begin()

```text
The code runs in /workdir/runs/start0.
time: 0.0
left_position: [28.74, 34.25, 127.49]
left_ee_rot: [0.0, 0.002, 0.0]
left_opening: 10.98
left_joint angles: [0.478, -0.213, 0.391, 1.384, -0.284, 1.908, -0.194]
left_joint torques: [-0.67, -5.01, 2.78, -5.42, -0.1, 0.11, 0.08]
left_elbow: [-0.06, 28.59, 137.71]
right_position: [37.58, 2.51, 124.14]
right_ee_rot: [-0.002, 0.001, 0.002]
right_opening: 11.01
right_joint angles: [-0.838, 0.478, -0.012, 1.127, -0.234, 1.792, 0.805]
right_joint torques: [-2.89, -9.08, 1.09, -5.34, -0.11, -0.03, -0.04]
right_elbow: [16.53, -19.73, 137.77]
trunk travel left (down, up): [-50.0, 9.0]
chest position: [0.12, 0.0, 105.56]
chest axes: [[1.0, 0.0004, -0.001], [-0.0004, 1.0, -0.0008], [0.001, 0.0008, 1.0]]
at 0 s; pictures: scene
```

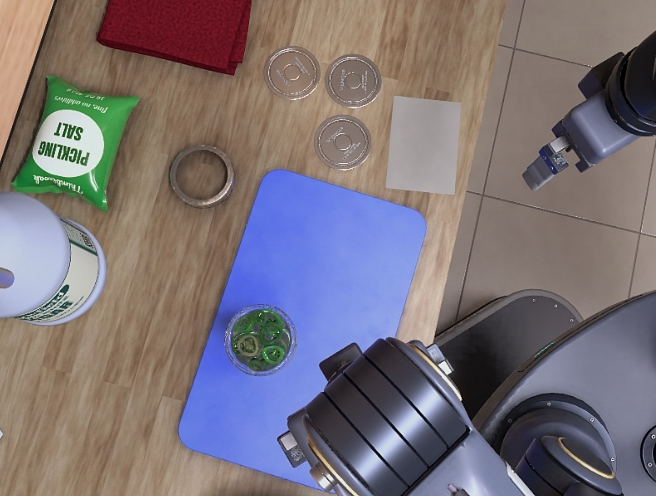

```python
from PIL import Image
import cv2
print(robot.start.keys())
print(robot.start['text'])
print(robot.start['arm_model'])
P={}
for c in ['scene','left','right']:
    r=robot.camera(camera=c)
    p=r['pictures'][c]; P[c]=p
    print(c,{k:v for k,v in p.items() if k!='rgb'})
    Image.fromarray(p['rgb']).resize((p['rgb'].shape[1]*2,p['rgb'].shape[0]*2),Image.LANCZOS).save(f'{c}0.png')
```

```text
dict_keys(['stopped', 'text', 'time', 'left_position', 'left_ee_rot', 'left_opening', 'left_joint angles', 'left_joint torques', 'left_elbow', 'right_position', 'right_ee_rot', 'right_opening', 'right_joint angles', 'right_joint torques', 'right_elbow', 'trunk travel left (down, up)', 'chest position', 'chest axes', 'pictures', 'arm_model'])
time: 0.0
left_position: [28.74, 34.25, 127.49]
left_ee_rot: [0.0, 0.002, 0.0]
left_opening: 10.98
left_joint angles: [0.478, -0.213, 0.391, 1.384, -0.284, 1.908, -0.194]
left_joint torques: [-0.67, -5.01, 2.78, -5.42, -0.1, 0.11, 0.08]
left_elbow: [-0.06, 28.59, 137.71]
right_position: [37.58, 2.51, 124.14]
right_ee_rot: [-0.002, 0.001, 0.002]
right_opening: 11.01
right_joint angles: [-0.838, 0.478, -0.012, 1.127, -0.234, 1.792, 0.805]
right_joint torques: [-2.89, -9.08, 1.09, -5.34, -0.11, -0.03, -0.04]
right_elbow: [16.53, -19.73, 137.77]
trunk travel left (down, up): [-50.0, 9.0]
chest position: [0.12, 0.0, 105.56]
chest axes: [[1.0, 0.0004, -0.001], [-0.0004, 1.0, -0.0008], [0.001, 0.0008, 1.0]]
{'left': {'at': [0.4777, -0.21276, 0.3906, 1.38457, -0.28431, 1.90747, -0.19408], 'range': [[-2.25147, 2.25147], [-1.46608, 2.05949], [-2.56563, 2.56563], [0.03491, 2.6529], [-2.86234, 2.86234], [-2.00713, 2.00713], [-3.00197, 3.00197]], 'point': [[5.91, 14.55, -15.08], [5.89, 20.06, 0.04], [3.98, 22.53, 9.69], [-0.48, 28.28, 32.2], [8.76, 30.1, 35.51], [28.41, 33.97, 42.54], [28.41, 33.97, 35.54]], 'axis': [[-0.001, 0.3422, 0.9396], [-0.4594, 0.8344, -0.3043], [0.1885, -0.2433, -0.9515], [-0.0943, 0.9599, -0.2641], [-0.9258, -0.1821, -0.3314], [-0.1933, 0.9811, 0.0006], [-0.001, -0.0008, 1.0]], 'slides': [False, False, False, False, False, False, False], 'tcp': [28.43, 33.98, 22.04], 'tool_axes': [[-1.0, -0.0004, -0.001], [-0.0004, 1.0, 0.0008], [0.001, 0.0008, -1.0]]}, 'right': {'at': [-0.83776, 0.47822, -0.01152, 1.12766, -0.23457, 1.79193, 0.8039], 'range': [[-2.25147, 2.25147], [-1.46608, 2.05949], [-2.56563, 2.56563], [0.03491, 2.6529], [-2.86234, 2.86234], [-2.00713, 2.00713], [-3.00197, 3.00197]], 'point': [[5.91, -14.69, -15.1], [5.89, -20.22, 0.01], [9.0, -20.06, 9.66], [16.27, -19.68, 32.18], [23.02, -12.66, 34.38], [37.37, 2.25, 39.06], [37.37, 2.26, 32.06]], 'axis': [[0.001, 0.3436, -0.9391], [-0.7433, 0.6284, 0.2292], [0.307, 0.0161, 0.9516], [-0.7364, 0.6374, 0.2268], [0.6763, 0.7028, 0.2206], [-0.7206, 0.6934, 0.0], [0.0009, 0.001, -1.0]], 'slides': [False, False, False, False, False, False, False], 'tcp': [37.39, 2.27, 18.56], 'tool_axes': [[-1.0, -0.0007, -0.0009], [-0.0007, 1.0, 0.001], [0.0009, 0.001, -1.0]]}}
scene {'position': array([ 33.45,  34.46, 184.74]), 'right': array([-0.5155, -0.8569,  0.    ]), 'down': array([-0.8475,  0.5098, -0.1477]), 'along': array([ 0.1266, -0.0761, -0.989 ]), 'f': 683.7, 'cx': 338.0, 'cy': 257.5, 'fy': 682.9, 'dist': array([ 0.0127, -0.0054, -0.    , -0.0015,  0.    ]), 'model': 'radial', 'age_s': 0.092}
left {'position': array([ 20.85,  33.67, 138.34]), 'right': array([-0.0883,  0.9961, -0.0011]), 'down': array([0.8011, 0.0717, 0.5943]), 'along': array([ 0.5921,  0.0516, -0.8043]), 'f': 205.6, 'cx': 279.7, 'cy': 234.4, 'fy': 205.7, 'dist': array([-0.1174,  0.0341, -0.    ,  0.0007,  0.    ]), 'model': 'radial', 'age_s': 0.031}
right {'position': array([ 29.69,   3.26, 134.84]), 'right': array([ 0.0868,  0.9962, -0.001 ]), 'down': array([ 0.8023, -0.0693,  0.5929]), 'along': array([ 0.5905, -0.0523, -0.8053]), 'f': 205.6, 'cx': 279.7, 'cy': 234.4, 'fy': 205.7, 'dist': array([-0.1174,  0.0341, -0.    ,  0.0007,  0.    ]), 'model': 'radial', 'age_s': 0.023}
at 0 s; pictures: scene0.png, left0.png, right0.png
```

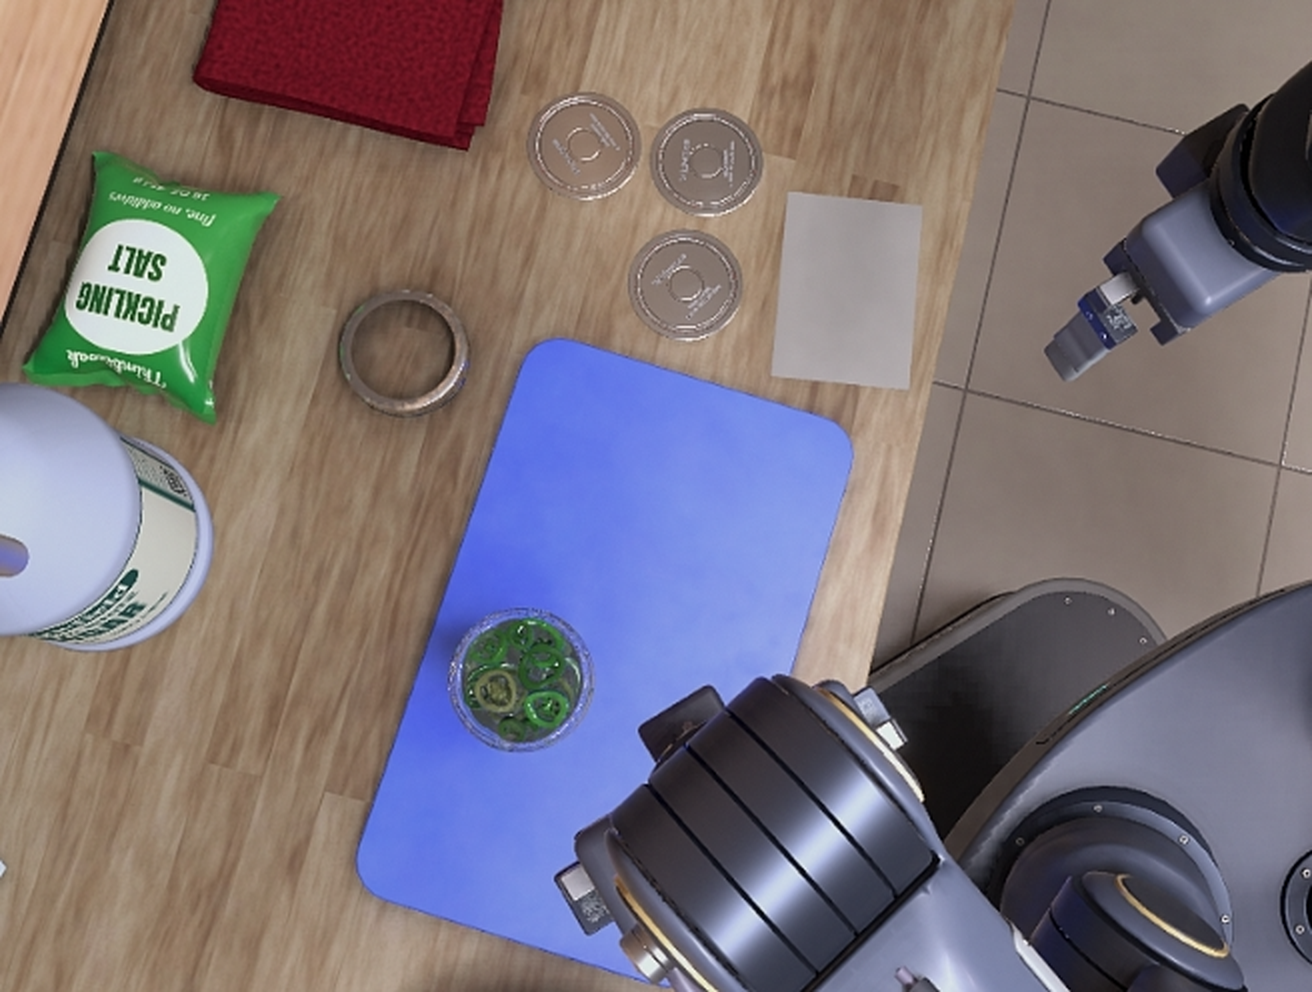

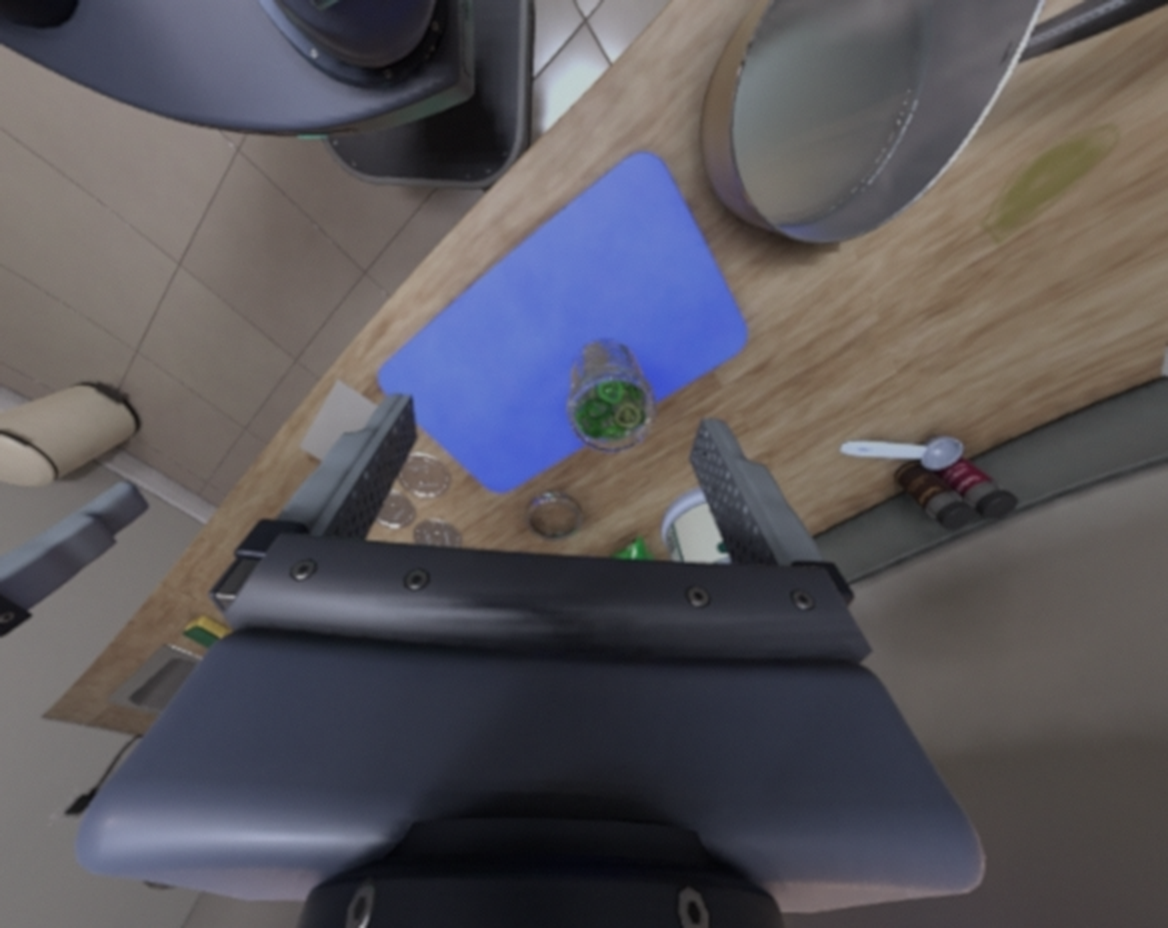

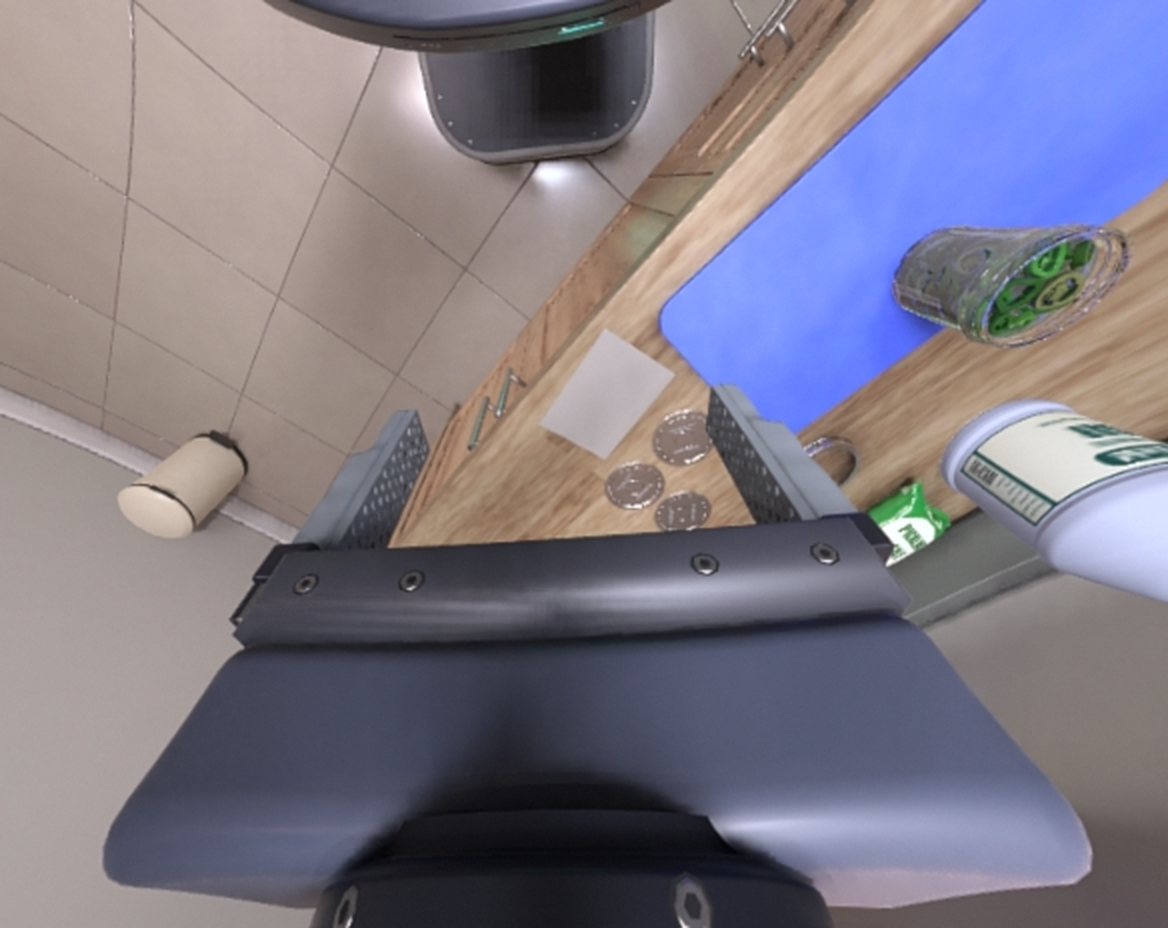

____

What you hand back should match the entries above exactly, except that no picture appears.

begin()

```text
The code runs in /workdir/runs/start0.
time: 0.0
left_position: [28.74, 34.25, 127.49]
left_ee_rot: [0.0, 0.002, 0.0]
left_opening: 10.98
left_joint angles: [0.478, -0.213, 0.391, 1.384, -0.284, 1.908, -0.194]
left_joint torques: [-0.67, -5.01, 2.78, -5.42, -0.1, 0.11, 0.08]
left_elbow: [-0.06, 28.59, 137.71]
right_position: [37.58, 2.51, 124.14]
right_ee_rot: [-0.002, 0.001, 0.002]
right_opening: 11.01
right_joint angles: [-0.838, 0.478, -0.012, 1.127, -0.234, 1.792, 0.805]
right_joint torques: [-2.89, -9.08, 1.09, -5.34, -0.11, -0.03, -0.04]
right_elbow: [16.53, -19.73, 137.77]
trunk travel left (down, up): [-50.0, 9.0]
chest position: [0.12, 0.0, 105.56]
chest axes: [[1.0, 0.0004, -0.001], [-0.0004, 1.0, -0.0008], [0.001, 0.0008, 1.0]]
at 0 s; pictures: scene
```


```python
from PIL import Image
import cv2
print(robot.start.keys())
print(robot.start['text'])
print(robot.start['arm_model'])
P={}
for c in ['scene','left','right']:
    r=robot.camera(camera=c)
    p=r['pictures'][c]; P[c]=p
    print(c,{k:v for k,v in p.items() if k!='rgb'})
    Image.fromarray(p['rgb']).resize((p['rgb'].shape[1]*2,p['rgb'].shape[0]*2),Image.LANCZOS).save(f'{c}0.png')
```

```text
dict_keys(['stopped', 'text', 'time', 'left_position', 'left_ee_rot', 'left_opening', 'left_joint angles', 'left_joint torques', 'left_elbow', 'right_position', 'right_ee_rot', 'right_opening', 'right_joint angles', 'right_joint torques', 'right_elbow', 'trunk travel left (down, up)', 'chest position', 'chest axes', 'pictures', 'arm_model'])
time: 0.0
left_position: [28.74, 34.25, 127.49]
left_ee_rot: [0.0, 0.002, 0.0]
left_opening: 10.98
left_joint angles: [0.478, -0.213, 0.391, 1.384, -0.284, 1.908, -0.194]
left_joint torques: [-0.67, -5.01, 2.78, -5.42, -0.1, 0.11, 0.08]
left_elbow: [-0.06, 28.59, 137.71]
right_position: [37.58, 2.51, 124.14]
right_ee_rot: [-0.002, 0.001, 0.002]
right_opening: 11.01
right_joint angles: [-0.838, 0.478, -0.012, 1.127, -0.234, 1.792, 0.805]
right_joint torques: [-2.89, -9.08, 1.09, -5.34, -0.11, -0.03, -0.04]
right_elbow: [16.53, -19.73, 137.77]
trunk travel left (down, up): [-50.0, 9.0]
chest position: [0.12, 0.0, 105.56]
chest axes: [[1.0, 0.0004, -0.001], [-0.0004, 1.0, -0.0008], [0.001, 0.0008, 1.0]]
{'left': {'at': [0.4777, -0.21276, 0.3906, 1.38457, -0.28431, 1.90747, -0.19408], 'range': [[-2.25147, 2.25147], [-1.46608, 2.05949], [-2.56563, 2.56563], [0.03491, 2.6529], [-2.86234, 2.86234], [-2.00713, 2.00713], [-3.00197, 3.00197]], 'point': [[5.91, 14.55, -15.08], [5.89, 20.06, 0.04], [3.98, 22.53, 9.69], [-0.48, 28.28, 32.2], [8.76, 30.1, 35.51], [28.41, 33.97, 42.54], [28.41, 33.97, 35.54]], 'axis': [[-0.001, 0.3422, 0.9396], [-0.4594, 0.8344, -0.3043], [0.1885, -0.2433, -0.9515], [-0.0943, 0.9599, -0.2641], [-0.9258, -0.1821, -0.3314], [-0.1933, 0.9811, 0.0006], [-0.001, -0.0008, 1.0]], 'slides': [False, False, False, False, False, False, False], 'tcp': [28.43, 33.98, 22.04], 'tool_axes': [[-1.0, -0.0004, -0.001], [-0.0004, 1.0, 0.0008], [0.001, 0.0008, -1.0]]}, 'right': {'at': [-0.83776, 0.47822, -0.01152, 1.12766, -0.23457, 1.79193, 0.8039], 'range': [[-2.25147, 2.25147], [-1.46608, 2.05949], [-2.56563, 2.56563], [0.03491, 2.6529], [-2.86234, 2.86234], [-2.00713, 2.00713], [-3.00197, 3.00197]], 'point': [[5.91, -14.69, -15.1], [5.89, -20.22, 0.01], [9.0, -20.06, 9.66], [16.27, -19.68, 32.18], [23.02, -12.66, 34.38], [37.37, 2.25, 39.06], [37.37, 2.26, 32.06]], 'axis': [[0.001, 0.3436, -0.9391], [-0.7433, 0.6284, 0.2292], [0.307, 0.0161, 0.9516], [-0.7364, 0.6374, 0.2268], [0.6763, 0.7028, 0.2206], [-0.7206, 0.6934, 0.0], [0.0009, 0.001, -1.0]], 'slides': [False, False, False, False, False, False, False], 'tcp': [37.39, 2.27, 18.56], 'tool_axes': [[-1.0, -0.0007, -0.0009], [-0.0007, 1.0, 0.001], [0.0009, 0.001, -1.0]]}}
scene {'position': array([ 33.45,  34.46, 184.74]), 'right': array([-0.5155, -0.8569,  0.    ]), 'down': array([-0.8475,  0.5098, -0.1477]), 'along': array([ 0.1266, -0.0761, -0.989 ]), 'f': 683.7, 'cx': 338.0, 'cy': 257.5, 'fy': 682.9, 'dist': array([ 0.0127, -0.0054, -0.    , -0.0015,  0.    ]), 'model': 'radial', 'age_s': 0.092}
left {'position': array([ 20.85,  33.67, 138.34]), 'right': array([-0.0883,  0.9961, -0.0011]), 'down': array([0.8011, 0.0717, 0.5943]), 'along': array([ 0.5921,  0.0516, -0.8043]), 'f': 205.6, 'cx': 279.7, 'cy': 234.4, 'fy': 205.7, 'dist': array([-0.1174,  0.0341, -0.    ,  0.0007,  0.    ]), 'model': 'radial', 'age_s': 0.031}
right {'position': array([ 29.69,   3.26, 134.84]), 'right': array([ 0.0868,  0.9962, -0.001 ]), 'down': array([ 0.8023, -0.0693,  0.5929]), 'along': array([ 0.5905, -0.0523, -0.8053]), 'f': 205.6, 'cx': 279.7, 'cy': 234.4, 'fy': 205.7, 'dist': array([-0.1174,  0.0341, -0.    ,  0.0007,  0.    ]), 'model': 'radial', 'age_s': 0.023}
at 0 s; pictures: scene0.png, left0.png, right0.png
```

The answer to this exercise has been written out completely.